While discussion of the plot, the character development, and the author’s literary devices served as an ice-breaker, conversations meandered away from the book. This is natural. The organizers are OK with it. The point isn’t to labor over a book all evening. It’s to get folks interested in books, in libraries, sharing ideas, and participating in a wider community.

I am fortunate to live in a progressive community with creative thinkers who take a venerable institution and its resources and give it a modern twist.

Speaking of books and creative thinkers, at the last annual street fair, I discovered two young creative types busy selling  old books reconstructed into journals, jewelry, buttons, badges and other fun gift ideas.

What do you know?
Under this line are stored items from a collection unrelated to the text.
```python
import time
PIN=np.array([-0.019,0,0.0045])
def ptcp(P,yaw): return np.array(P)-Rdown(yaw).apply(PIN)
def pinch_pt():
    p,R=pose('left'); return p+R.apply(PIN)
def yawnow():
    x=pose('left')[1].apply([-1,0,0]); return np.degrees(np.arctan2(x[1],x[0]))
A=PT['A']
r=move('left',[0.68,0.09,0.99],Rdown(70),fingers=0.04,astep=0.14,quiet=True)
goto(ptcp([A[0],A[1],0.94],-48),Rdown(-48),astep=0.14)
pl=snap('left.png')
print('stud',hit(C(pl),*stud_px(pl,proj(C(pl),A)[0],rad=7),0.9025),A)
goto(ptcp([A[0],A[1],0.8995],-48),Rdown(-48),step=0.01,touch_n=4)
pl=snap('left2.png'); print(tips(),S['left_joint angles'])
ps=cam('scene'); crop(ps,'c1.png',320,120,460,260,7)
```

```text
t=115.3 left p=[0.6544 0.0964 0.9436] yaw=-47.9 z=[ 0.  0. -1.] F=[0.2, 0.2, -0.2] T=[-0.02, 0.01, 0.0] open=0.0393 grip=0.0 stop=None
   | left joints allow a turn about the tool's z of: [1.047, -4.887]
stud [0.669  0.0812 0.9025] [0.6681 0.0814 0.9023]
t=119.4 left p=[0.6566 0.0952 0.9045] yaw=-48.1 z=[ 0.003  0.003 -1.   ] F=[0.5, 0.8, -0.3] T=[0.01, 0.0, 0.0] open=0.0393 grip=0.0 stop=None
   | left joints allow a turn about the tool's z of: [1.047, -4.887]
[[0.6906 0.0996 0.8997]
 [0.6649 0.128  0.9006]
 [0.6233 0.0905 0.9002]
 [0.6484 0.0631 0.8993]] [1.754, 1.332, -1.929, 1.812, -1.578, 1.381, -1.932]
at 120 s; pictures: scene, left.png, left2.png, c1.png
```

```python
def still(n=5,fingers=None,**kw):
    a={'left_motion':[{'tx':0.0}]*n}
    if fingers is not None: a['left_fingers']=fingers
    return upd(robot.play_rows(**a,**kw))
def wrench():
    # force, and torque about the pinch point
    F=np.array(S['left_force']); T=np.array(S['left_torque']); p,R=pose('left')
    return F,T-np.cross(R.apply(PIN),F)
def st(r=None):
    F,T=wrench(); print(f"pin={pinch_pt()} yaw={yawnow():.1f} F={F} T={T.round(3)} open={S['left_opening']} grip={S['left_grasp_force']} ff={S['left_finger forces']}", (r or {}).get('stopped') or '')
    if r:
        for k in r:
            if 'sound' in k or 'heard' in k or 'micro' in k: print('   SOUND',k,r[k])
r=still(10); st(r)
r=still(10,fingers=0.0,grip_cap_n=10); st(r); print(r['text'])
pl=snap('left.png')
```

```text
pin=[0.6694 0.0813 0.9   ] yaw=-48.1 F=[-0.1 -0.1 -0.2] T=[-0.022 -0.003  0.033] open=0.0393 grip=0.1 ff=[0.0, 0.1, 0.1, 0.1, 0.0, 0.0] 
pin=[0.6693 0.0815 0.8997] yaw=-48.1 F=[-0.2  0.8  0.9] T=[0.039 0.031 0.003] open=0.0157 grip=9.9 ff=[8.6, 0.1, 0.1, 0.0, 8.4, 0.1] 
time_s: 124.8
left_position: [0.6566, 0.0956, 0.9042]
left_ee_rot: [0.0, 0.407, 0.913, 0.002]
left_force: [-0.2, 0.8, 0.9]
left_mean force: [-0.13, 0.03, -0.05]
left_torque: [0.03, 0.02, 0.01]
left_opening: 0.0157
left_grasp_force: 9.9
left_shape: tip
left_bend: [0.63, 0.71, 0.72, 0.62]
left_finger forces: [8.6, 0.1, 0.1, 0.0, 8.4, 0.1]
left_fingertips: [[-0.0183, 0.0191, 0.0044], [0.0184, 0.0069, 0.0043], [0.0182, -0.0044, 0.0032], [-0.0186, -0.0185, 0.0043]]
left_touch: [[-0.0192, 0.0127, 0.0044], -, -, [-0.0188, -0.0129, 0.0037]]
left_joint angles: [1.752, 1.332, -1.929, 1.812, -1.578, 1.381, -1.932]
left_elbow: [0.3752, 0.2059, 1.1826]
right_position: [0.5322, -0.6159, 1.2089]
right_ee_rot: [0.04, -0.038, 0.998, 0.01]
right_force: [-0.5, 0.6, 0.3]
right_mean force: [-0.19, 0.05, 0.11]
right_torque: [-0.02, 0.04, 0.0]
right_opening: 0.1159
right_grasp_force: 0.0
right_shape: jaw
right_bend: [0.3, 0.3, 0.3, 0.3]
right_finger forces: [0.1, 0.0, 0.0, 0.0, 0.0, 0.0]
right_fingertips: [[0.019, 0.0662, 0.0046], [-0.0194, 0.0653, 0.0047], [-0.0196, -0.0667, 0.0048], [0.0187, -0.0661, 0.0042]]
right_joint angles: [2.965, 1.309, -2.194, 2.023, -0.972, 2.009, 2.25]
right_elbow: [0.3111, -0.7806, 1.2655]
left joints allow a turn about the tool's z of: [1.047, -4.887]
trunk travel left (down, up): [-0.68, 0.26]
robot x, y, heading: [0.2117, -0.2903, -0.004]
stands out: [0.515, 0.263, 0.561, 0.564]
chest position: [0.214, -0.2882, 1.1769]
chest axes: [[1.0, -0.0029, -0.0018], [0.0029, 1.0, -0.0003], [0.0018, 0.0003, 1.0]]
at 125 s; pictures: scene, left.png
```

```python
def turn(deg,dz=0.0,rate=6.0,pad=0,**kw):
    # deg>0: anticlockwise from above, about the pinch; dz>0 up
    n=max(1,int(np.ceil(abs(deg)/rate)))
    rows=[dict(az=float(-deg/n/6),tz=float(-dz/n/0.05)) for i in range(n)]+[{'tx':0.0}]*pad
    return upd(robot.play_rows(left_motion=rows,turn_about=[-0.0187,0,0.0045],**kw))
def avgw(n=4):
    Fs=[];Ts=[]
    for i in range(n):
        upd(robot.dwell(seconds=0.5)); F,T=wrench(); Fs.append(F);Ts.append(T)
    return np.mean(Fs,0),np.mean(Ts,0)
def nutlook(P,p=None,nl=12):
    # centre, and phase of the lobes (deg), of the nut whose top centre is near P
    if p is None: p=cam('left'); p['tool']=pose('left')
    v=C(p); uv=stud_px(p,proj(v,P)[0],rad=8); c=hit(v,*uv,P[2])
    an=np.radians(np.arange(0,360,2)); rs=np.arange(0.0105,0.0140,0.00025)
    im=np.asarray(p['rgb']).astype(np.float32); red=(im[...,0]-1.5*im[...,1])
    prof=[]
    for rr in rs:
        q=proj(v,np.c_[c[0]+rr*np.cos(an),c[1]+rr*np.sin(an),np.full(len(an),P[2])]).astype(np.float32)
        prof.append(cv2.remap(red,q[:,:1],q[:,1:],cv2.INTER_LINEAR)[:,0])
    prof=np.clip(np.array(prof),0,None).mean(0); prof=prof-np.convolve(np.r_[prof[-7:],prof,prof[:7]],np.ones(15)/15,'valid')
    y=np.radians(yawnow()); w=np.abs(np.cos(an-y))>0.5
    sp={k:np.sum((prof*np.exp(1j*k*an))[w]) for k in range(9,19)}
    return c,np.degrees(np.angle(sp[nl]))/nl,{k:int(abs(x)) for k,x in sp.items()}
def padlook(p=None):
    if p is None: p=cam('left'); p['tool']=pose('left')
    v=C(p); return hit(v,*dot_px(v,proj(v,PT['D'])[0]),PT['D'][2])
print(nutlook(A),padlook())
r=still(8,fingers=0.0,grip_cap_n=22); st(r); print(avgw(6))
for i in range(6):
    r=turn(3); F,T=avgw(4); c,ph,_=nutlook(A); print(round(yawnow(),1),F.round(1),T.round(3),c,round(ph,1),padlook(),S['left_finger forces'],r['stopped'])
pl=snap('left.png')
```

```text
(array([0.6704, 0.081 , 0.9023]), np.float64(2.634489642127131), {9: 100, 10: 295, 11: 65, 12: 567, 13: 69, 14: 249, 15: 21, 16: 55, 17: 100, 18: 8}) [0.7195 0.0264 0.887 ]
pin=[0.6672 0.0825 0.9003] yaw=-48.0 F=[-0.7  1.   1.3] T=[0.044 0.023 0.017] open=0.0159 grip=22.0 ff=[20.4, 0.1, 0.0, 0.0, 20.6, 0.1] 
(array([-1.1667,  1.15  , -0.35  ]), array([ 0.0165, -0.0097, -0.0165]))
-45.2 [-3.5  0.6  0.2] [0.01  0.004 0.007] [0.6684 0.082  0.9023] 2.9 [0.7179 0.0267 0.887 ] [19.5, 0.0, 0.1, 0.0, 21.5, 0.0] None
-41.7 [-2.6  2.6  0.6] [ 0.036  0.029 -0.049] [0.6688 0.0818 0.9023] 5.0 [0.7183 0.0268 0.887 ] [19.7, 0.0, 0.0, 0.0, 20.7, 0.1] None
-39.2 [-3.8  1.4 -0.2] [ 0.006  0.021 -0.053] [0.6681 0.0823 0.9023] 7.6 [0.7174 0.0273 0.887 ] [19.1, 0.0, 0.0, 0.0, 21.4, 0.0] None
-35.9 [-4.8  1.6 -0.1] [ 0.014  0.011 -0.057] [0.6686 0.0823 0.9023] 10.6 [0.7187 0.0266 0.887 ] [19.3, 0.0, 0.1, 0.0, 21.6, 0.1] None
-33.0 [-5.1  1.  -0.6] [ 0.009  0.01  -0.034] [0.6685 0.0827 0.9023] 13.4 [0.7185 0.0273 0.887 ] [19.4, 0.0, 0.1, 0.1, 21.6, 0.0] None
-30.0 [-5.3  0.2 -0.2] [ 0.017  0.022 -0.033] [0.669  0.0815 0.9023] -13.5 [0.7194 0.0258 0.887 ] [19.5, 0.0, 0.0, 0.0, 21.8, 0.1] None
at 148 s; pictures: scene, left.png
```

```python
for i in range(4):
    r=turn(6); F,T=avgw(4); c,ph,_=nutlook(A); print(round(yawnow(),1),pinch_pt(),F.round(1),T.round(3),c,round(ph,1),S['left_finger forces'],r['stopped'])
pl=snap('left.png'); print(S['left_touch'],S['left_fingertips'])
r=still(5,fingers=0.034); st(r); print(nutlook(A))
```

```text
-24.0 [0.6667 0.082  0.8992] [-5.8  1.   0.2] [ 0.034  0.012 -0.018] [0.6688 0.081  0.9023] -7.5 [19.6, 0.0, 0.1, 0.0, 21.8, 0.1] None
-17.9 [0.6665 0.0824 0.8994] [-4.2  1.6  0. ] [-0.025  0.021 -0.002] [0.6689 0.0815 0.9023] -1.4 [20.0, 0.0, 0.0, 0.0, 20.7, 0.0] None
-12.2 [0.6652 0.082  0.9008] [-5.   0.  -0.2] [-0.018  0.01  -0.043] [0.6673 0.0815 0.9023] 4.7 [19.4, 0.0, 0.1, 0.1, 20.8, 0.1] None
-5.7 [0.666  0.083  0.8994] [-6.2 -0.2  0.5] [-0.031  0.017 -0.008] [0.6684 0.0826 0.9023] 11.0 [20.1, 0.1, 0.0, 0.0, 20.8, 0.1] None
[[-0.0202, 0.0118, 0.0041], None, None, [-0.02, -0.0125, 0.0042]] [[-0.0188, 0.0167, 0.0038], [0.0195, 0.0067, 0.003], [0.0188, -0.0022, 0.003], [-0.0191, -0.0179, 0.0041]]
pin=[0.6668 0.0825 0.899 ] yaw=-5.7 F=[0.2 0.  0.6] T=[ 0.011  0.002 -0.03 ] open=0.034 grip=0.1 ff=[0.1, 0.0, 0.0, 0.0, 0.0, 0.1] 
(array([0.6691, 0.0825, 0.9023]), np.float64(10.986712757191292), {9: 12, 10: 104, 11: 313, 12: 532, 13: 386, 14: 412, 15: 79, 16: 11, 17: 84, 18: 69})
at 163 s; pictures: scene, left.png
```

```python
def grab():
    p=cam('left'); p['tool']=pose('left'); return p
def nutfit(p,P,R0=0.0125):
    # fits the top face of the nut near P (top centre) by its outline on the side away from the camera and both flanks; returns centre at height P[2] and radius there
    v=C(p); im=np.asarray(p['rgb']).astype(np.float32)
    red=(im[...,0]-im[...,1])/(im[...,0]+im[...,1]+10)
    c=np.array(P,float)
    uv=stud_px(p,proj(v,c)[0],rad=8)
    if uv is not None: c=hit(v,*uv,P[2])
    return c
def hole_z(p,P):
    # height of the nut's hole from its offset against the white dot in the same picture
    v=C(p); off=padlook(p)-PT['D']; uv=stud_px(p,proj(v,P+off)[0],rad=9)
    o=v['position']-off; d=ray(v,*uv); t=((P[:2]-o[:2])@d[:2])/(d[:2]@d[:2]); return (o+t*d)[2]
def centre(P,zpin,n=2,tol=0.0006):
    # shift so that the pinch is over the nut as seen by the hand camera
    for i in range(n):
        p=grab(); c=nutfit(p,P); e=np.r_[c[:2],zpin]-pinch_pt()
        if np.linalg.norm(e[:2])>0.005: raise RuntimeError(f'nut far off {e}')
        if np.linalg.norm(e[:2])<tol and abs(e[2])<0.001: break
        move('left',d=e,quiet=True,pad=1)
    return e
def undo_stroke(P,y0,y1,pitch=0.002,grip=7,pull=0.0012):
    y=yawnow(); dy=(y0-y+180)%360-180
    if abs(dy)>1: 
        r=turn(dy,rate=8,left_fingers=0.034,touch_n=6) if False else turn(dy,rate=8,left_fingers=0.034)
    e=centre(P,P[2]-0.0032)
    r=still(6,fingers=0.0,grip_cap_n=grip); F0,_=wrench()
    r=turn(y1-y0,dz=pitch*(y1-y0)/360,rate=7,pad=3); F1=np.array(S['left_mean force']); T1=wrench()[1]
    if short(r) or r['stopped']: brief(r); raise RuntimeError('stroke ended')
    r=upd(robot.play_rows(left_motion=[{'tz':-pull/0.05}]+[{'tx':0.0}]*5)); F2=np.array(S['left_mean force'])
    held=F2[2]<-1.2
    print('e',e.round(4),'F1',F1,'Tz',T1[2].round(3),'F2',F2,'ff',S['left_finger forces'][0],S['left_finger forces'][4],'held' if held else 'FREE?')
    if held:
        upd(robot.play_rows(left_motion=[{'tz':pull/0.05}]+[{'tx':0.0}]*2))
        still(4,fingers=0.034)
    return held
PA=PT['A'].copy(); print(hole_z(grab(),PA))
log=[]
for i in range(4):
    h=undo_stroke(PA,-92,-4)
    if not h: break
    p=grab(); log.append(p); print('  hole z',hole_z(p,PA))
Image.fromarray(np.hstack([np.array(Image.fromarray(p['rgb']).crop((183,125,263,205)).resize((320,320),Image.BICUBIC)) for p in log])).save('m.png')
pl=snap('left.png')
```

They are my mother’s books.

Still think you don’t need a copy editor?

September 6th, 2009
Photo by Shirley Sillars
Photo by Shirley McShane Sillars

I found this sign hanging in the horse barn at the Michigan State Fair. If only I had a red pen in my purse.

Ignite the fire; keep it burning

May 12th, 2009
writingjournal
Photo by Shirley McShane Sillars

There are some things I need to do every day.
I need several cups of freshly brewed coffee with cream.
I need to eat.
I need a certain amount of exercise.
I need to make time to read and to write.

When I was a working journalist, I wrote every day to earn my paycheck. Then, I read other writers’ work to pay the bills. I wrote columns and features on the side more for my own satisfaction than for the pay.

Each news organization has its own quota system or minimum daily requirements. Now that I’m on my own, it’s up to me to find the work. Between jobs, I discipline myself to write. Some of this is on a personal blog, some of  it is written in a personal journal. Sometimes, I just need to scribble ideas on one of the many little notepads I keep stashed throughout my daily travels. I have one in my purse. There’s another book in the console of my car.

Sometimes I’m out of ideas. This is where the Internet provides help. Here is a list of writing prompts I’ve bookmarked for days when the creative energy is running on fumes:

http://www.squidoo.com/journalwritingprompts

http://www.creativewritingprompts.com/

http://www.writersdigest.com/WritingPrompts This site offers ideas and the chance to compete against other writers for most creative answer.

NaBloPoMo – National Blog Posting Month. Join this Ning community and take up the challenge of Web log posting every day for a month. Each month offers a theme. If you reach your goal, you get a nice widget to display.

NaNoWriMo — National Novel Writing Month. This community helps you write a 50,000 word novel in 30 days. That’s discipline.

Writer’s Digest list of the Top 101 Web sites for writers

No more excuses. Ignite the fire and keep it burning.